Cash no longer king, but £1.3 billion cost of digital transactions hits UK retailers
Covid-19 was no friend to cash. The pandemic saw retail transactions via payment cards rocket in 2020, according to the British Retail Consortium (BRC).
The body’s latest annual Payments Survey reveals debit and credit card transactions surpassed four in every five pounds spent in 2020 (81%, up from 78% in 2019). Cash now accounts for just 15% of total spending in retail, down from 20% in 2019.
But that has also meant retailers incurred costs of £1.3 billion to accept electronic customer payments last year. Debit cards, which accounted for 54% of all transactions for the first time, have seen related fees rise 22%, to 7.2 pence per transaction.
“Amidst a backdrop of mounting costs from Covid, Brexit, global supply chain disruption and rising commodity prices, these excessive card fees add further cost pressures to retailers”, said the BRC. “Equivalent to £46 per household per year, these additional costs can translate into higher prices for consumers”.
Meanwhile, the pandemic has also changed the way we shop with consumers making fewer, but bigger shopping trips. While the number of transactions fell by 13% (from 19.1 billion in 2019 to 16.7 billion in 2020), consumers spent on average 20% more per transaction. That meant the average transaction value increased from £20.16 in 2019 to £24.15 in 2020.

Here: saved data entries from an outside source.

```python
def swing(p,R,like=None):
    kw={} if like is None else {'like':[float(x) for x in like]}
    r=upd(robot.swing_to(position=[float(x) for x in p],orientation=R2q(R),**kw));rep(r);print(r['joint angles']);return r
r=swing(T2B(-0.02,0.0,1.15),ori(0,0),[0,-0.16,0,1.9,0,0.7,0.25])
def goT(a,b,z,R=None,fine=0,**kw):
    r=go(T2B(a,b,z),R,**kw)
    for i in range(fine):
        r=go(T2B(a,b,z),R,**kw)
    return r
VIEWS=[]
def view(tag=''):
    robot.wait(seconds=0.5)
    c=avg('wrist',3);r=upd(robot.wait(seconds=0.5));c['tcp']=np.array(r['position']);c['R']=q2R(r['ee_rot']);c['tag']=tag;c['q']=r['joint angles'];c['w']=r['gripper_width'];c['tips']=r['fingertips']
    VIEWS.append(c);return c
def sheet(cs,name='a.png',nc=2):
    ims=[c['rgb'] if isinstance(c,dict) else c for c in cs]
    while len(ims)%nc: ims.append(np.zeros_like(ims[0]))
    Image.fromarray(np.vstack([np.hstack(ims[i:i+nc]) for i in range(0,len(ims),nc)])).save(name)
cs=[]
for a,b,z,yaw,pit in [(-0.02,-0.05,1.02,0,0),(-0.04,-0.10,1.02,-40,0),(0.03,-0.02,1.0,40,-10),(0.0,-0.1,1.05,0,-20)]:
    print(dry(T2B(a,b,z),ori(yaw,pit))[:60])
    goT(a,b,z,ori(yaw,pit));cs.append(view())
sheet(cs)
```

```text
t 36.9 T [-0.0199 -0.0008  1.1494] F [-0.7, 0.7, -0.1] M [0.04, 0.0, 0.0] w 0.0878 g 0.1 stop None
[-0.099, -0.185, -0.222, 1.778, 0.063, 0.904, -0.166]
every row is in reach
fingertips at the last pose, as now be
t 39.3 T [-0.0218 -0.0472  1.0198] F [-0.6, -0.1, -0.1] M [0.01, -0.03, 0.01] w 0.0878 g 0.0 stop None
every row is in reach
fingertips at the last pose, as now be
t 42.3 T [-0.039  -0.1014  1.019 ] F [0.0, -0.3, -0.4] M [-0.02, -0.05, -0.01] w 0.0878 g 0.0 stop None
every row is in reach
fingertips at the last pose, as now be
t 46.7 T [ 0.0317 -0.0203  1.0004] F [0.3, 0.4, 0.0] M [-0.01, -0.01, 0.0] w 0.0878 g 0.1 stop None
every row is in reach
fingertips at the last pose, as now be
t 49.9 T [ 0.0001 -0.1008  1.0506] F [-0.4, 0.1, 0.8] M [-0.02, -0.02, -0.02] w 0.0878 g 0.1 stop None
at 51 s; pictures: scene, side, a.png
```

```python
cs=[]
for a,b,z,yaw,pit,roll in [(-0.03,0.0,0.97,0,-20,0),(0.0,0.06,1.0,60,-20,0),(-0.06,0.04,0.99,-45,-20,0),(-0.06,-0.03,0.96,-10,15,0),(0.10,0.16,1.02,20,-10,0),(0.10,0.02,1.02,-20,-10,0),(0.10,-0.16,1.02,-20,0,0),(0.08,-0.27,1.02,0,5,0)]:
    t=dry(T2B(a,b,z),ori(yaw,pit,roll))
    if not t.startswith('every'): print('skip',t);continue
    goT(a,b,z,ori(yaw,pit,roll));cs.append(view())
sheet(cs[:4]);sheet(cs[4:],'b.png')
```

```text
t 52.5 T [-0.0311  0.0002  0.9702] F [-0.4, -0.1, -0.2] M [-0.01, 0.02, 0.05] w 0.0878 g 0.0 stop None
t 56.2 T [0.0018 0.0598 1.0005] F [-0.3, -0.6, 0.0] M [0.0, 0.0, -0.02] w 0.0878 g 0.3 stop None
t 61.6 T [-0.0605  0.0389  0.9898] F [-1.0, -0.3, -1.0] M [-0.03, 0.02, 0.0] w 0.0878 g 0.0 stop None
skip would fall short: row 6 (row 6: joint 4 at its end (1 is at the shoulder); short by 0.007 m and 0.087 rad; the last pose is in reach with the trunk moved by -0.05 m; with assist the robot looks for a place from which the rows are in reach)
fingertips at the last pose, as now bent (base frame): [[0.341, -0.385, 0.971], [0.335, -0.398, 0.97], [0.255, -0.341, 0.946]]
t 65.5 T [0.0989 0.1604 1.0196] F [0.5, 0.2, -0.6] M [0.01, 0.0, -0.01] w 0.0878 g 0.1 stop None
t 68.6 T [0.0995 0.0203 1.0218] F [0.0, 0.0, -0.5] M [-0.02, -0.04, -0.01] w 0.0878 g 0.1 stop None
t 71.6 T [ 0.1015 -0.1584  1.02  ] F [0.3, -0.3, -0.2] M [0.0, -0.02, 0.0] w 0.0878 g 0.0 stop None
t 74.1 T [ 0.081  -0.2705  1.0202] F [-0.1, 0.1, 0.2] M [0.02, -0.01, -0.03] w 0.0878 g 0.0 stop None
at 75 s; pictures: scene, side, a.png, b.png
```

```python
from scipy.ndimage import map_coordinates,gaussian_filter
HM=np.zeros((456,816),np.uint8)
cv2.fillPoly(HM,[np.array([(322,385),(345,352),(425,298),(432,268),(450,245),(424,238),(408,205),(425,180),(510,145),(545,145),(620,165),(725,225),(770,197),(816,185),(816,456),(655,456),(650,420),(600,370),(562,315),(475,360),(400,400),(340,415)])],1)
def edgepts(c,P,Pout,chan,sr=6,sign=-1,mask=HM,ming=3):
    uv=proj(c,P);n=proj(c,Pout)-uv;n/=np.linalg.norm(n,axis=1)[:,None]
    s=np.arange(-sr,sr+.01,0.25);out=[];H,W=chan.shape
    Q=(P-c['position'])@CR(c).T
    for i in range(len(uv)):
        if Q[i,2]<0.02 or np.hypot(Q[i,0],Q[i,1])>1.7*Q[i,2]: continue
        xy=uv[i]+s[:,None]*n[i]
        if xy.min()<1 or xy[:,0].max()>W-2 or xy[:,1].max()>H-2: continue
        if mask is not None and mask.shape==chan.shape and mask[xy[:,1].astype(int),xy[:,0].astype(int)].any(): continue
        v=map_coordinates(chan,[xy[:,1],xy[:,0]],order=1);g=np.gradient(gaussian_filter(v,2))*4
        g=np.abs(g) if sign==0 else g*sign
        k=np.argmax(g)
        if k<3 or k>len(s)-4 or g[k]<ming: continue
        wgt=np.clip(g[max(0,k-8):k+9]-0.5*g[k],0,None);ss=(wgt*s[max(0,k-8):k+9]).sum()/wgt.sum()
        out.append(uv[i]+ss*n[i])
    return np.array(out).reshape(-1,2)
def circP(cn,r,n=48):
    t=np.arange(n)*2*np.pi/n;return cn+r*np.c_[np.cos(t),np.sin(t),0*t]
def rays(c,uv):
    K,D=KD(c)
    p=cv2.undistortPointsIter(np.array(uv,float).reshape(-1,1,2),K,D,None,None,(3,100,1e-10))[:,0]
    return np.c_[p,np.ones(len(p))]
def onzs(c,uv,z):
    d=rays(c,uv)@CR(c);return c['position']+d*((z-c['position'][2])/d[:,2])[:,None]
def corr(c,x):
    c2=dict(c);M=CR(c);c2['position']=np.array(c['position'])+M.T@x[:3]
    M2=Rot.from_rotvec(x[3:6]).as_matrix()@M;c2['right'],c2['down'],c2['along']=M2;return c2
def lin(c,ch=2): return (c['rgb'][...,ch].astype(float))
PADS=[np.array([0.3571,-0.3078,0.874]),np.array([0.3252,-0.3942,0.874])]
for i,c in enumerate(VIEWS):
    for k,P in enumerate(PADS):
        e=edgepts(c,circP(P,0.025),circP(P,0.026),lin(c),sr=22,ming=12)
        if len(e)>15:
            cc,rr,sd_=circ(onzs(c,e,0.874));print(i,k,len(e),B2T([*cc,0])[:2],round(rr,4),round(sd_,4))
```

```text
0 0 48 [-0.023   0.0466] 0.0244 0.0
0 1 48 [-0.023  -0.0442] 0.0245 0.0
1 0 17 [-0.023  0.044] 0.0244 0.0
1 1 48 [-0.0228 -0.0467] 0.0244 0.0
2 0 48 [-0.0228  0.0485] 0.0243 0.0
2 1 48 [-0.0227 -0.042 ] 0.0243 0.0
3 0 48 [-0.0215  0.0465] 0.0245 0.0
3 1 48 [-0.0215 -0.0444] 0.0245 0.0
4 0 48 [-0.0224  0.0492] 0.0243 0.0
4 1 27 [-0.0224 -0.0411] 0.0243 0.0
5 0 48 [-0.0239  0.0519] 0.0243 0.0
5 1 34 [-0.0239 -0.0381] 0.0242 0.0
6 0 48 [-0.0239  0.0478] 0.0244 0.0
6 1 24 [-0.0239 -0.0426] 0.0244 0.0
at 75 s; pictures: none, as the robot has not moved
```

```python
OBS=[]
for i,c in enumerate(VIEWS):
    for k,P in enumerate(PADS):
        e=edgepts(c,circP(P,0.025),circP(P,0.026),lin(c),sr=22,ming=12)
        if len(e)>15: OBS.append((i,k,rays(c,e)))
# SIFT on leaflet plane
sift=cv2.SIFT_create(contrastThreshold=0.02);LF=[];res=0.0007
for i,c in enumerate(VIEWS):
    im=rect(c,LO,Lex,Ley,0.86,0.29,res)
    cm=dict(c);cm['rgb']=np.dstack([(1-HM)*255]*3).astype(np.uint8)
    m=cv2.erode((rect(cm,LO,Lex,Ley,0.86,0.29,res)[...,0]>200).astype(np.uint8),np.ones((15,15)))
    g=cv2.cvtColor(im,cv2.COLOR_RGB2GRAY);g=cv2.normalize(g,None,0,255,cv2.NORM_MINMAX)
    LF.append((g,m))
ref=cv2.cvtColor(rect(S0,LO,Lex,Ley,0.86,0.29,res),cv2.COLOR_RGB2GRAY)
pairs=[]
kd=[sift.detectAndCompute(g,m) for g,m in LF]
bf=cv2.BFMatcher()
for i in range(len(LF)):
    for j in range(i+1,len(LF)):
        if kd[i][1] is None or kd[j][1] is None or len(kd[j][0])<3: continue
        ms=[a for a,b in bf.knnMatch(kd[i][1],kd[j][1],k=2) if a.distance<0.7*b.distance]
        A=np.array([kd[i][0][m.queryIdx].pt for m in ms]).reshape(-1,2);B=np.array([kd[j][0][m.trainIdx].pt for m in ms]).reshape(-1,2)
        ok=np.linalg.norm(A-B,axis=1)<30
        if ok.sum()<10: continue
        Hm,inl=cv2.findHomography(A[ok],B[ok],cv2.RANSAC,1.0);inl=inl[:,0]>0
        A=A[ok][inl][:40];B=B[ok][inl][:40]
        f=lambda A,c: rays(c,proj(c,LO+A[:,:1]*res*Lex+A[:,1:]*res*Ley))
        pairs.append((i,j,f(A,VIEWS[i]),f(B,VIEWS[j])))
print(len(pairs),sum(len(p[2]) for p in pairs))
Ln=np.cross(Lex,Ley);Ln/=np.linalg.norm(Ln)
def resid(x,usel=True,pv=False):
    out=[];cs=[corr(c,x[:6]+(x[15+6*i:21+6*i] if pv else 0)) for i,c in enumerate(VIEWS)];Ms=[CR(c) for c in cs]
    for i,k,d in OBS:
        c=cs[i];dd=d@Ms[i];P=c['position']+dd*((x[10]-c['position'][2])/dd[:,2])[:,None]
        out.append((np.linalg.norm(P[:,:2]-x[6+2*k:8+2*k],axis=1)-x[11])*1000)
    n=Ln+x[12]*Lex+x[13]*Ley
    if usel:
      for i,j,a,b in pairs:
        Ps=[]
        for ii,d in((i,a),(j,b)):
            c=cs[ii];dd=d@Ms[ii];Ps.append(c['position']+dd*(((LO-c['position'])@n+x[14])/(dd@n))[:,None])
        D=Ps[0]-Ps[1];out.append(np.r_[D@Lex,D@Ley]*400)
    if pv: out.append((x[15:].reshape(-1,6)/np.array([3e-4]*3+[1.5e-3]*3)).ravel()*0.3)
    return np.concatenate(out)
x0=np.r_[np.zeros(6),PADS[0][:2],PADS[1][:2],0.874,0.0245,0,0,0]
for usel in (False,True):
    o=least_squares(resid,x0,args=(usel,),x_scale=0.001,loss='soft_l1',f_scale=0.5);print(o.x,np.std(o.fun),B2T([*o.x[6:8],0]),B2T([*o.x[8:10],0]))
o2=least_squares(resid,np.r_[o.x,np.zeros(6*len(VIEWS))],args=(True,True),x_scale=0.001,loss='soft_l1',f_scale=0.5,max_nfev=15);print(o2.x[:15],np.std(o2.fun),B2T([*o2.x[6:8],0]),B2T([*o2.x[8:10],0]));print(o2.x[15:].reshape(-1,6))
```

Andrew Cregan, Payments Policy Advisor, British Retail Consortium said: “Despite the general movement to card payments, retailers are being punished through the soaring cost of accepting such payments. Parliament needs to urgently intervene in this anti-competitive behaviour by regulating card scheme fees and abolishing interchange fees, both of which ultimately hurt consumers. Card firms are abusing their dominant market position, and this must come to an end.”